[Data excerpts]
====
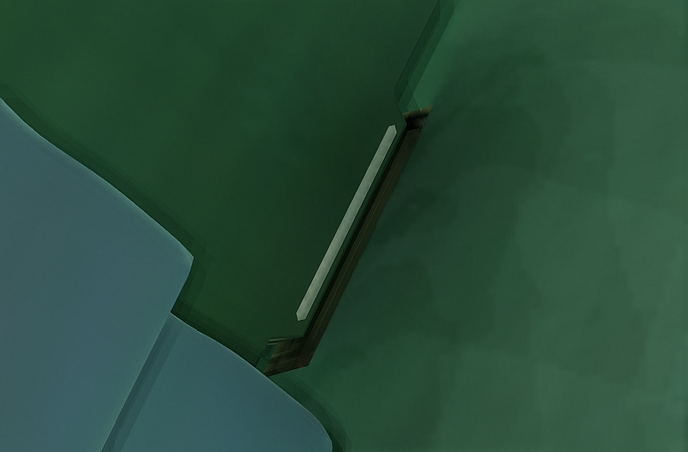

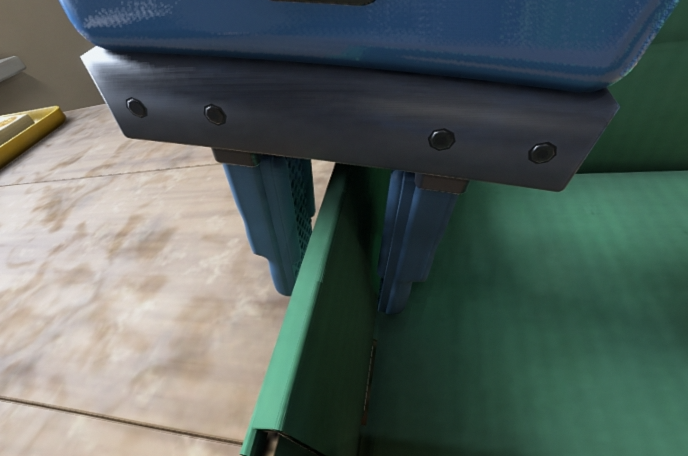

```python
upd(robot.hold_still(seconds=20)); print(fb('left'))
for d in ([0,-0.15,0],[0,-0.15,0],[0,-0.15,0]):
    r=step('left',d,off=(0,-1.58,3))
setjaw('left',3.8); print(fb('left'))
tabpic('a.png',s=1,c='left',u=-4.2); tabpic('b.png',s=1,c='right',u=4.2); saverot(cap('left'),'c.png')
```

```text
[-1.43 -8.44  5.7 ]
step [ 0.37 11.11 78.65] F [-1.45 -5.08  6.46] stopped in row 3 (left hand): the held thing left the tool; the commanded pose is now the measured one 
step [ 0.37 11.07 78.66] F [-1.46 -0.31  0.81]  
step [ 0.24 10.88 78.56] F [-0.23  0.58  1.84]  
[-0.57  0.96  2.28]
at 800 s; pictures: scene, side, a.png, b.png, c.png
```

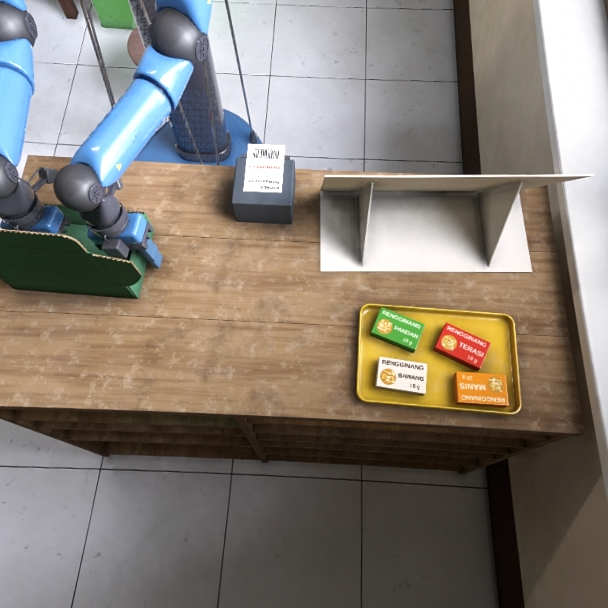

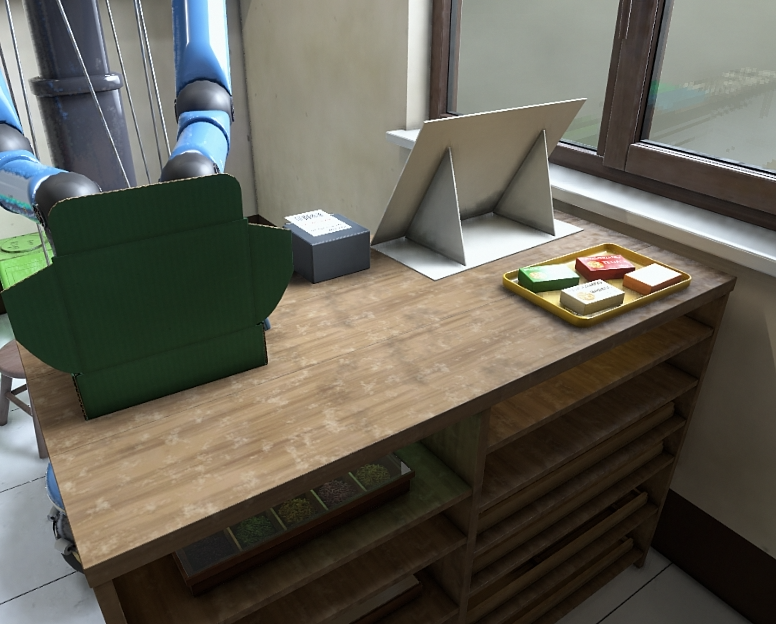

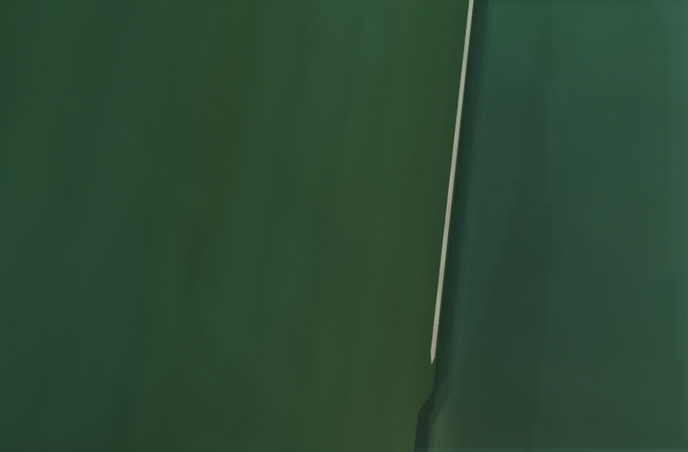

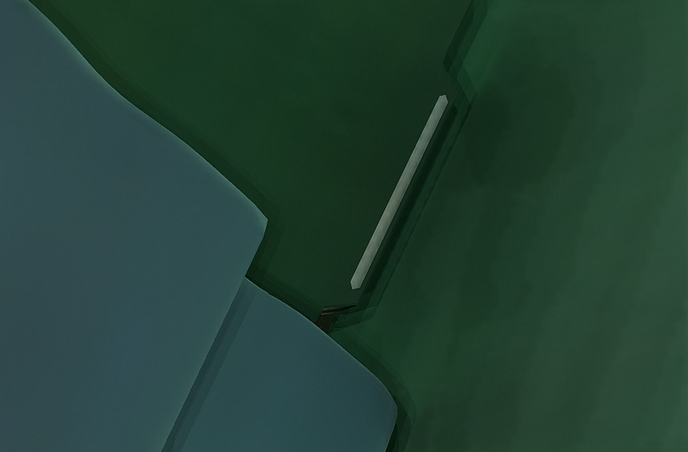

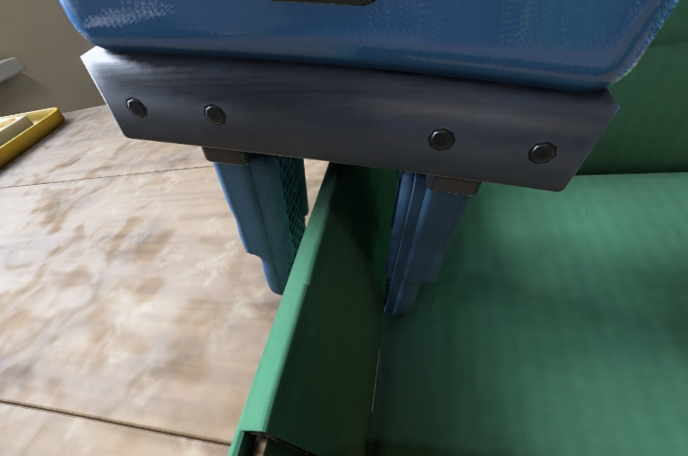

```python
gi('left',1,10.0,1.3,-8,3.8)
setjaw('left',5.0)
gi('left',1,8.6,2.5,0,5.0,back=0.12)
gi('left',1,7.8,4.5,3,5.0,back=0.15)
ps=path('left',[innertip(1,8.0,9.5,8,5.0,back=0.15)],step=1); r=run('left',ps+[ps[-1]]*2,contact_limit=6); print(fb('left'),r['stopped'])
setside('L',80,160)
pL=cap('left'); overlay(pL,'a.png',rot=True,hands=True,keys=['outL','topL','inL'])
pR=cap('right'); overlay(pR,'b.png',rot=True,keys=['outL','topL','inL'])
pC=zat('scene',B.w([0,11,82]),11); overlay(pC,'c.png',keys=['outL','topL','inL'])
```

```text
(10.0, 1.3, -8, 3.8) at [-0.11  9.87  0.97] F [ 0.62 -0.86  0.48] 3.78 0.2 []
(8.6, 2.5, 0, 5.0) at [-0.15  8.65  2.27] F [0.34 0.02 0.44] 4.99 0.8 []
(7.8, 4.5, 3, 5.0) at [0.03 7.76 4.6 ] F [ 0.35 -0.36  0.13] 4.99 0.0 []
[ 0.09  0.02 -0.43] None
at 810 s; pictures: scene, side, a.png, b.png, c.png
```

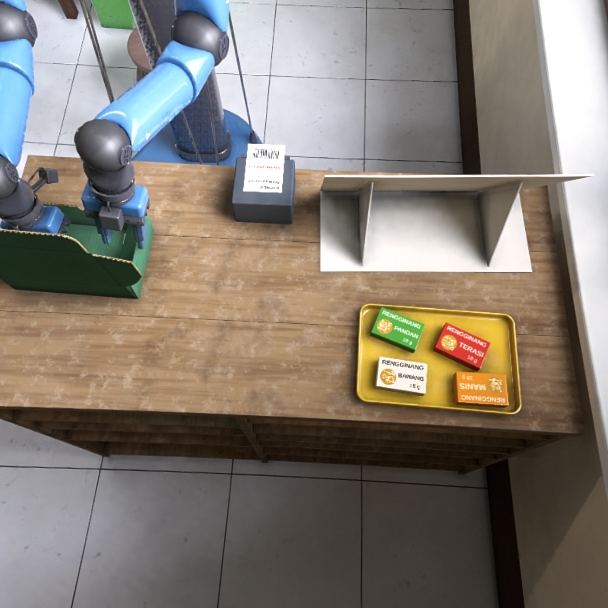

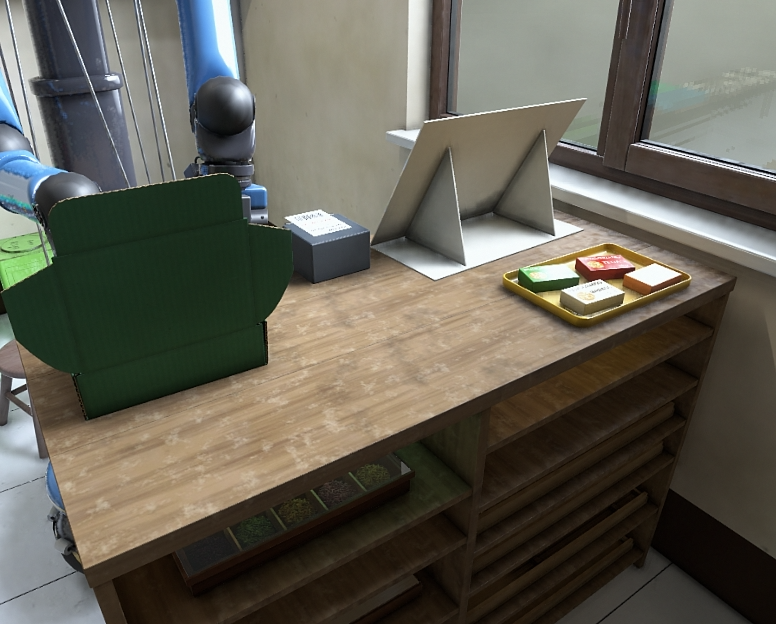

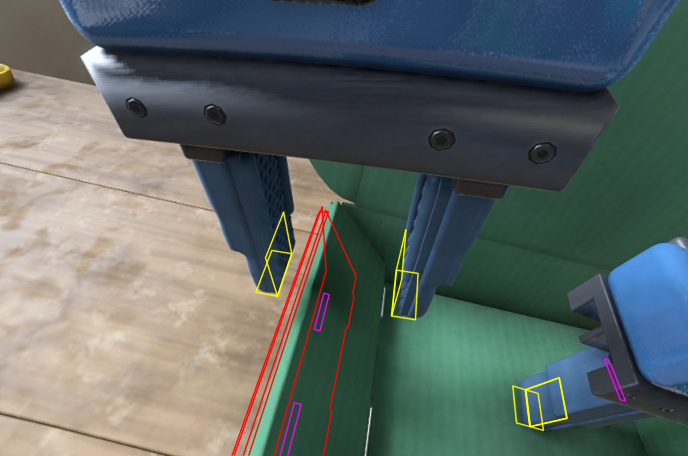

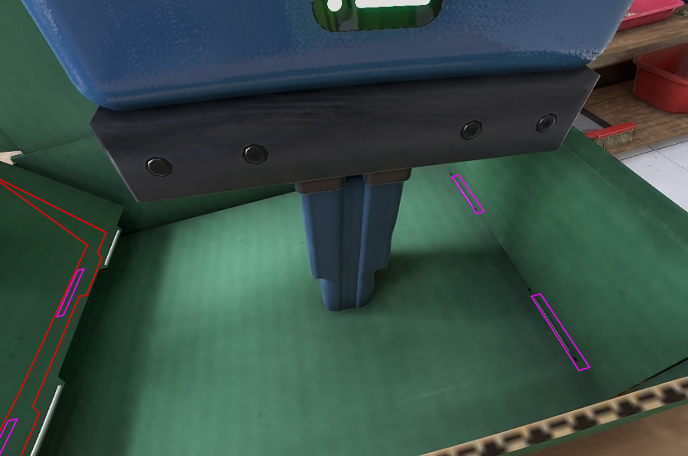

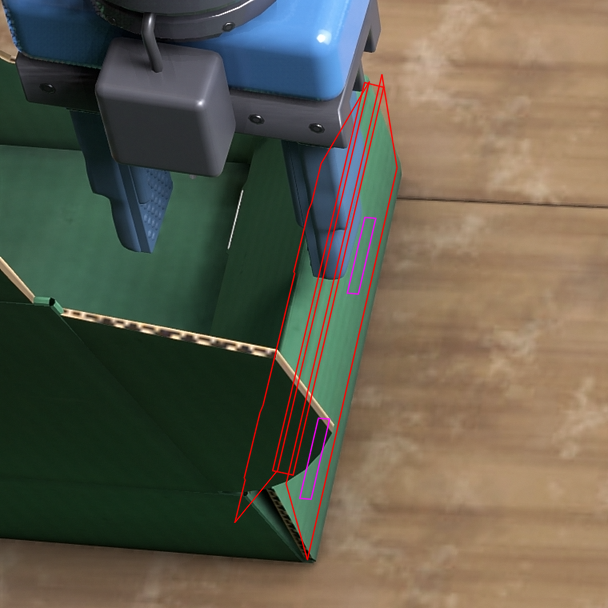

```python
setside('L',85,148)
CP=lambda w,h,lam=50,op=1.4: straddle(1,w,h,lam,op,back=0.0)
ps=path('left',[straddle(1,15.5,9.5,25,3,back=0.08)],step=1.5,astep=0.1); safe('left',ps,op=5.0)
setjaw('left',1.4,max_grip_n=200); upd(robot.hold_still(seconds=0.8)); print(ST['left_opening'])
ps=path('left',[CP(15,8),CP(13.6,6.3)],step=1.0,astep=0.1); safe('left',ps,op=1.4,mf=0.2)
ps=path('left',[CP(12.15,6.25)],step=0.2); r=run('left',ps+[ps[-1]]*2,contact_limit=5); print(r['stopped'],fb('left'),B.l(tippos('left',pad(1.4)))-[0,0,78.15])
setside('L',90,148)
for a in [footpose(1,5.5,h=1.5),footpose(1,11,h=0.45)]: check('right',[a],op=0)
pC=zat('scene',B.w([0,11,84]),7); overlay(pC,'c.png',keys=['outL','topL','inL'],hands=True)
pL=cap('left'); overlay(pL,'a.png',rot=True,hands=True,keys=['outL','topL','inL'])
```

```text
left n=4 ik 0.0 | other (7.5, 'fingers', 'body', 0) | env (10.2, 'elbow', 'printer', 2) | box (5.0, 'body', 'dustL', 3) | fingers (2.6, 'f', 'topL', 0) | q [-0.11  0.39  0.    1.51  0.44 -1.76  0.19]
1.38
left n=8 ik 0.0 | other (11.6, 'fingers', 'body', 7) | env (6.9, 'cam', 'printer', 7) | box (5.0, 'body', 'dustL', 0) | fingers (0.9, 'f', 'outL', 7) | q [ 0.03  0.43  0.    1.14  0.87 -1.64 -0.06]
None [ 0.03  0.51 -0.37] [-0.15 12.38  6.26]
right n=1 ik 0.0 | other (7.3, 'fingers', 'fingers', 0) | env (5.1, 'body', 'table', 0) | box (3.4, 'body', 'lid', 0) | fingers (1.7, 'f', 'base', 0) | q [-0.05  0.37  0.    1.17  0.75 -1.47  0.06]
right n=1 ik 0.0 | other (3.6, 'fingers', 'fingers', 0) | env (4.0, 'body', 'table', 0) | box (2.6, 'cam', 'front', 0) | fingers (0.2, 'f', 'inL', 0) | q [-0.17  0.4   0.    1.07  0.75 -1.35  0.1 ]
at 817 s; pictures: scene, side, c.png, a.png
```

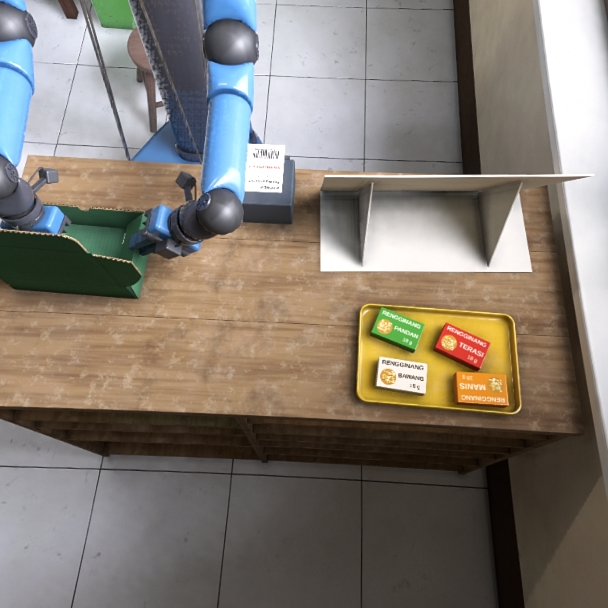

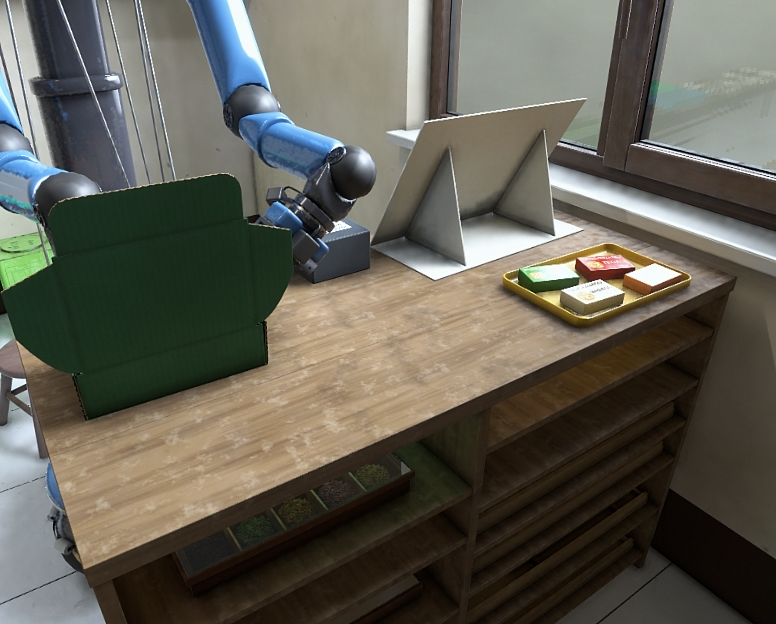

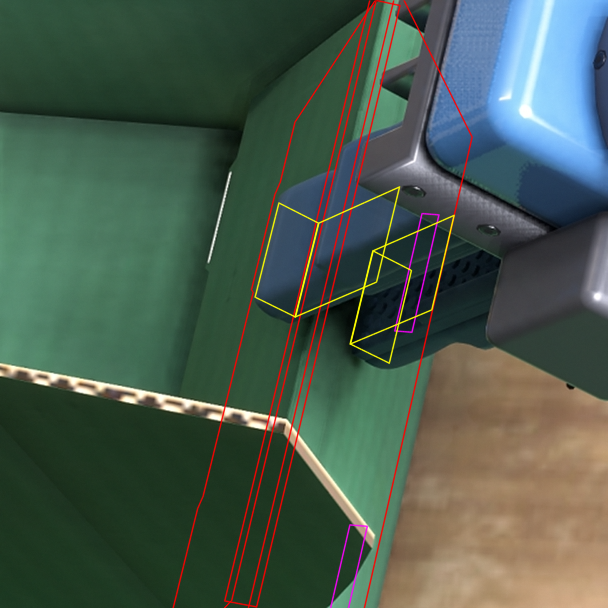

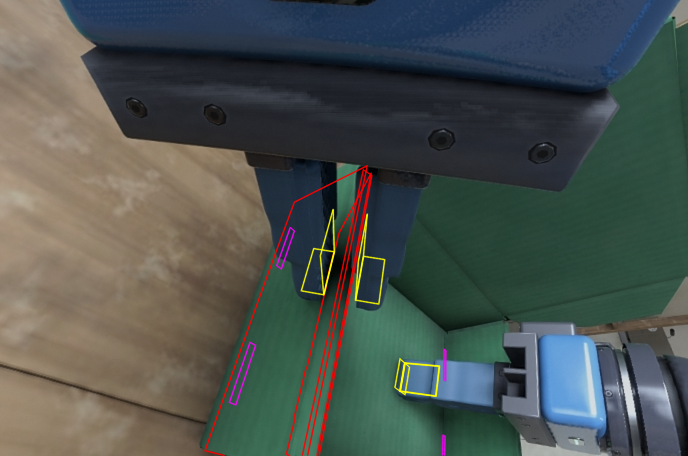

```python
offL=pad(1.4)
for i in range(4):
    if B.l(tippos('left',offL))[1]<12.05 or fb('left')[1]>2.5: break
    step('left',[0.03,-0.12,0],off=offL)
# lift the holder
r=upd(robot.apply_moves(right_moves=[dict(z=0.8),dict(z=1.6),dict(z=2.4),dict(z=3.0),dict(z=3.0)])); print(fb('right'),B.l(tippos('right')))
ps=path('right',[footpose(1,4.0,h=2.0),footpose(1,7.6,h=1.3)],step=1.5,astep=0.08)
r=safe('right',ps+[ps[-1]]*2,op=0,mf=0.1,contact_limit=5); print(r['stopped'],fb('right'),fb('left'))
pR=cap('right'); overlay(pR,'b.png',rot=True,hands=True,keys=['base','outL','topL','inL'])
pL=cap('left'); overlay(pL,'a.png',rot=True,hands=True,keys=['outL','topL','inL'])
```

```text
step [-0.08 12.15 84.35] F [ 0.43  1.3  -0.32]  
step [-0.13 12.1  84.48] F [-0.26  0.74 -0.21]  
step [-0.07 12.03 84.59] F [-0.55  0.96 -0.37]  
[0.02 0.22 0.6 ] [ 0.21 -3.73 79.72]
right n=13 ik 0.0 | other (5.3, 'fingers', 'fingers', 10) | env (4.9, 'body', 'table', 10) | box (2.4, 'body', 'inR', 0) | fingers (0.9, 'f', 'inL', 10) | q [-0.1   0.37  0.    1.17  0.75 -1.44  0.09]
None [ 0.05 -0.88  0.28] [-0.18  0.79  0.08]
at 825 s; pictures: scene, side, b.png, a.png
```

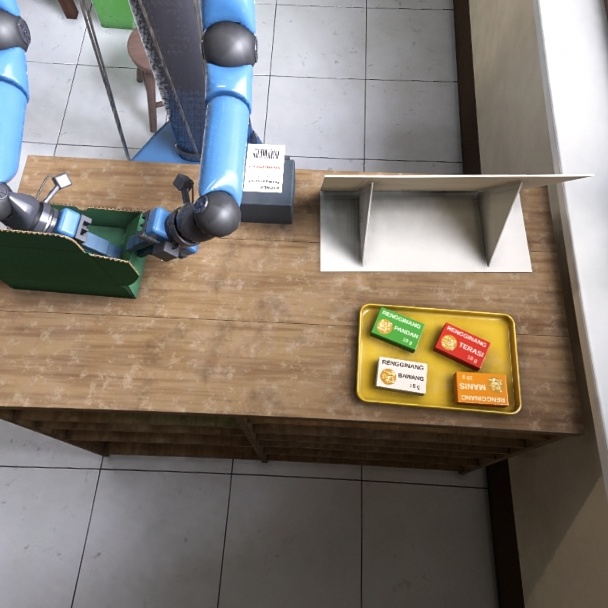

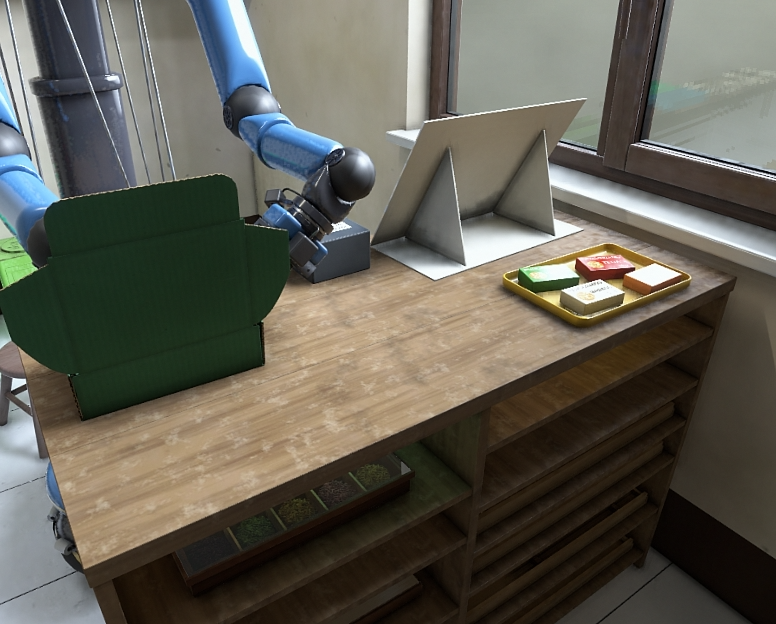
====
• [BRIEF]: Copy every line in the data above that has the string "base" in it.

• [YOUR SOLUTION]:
right n=1 ik 0.0 | other (7.3, 'fingers', 'fingers', 0) | env (5.1, 'body', 'table', 0) | box (3.4, 'body', 'lid', 0) | fingers (1.7, 'f', 'base', 0) | q [-0.05  0.37  0.    1.17  0.75 -1.47  0.06]
pR=cap('right'); overlay(pR,'b.png',rot=True,hands=True,keys=['base','outL','topL','inL'])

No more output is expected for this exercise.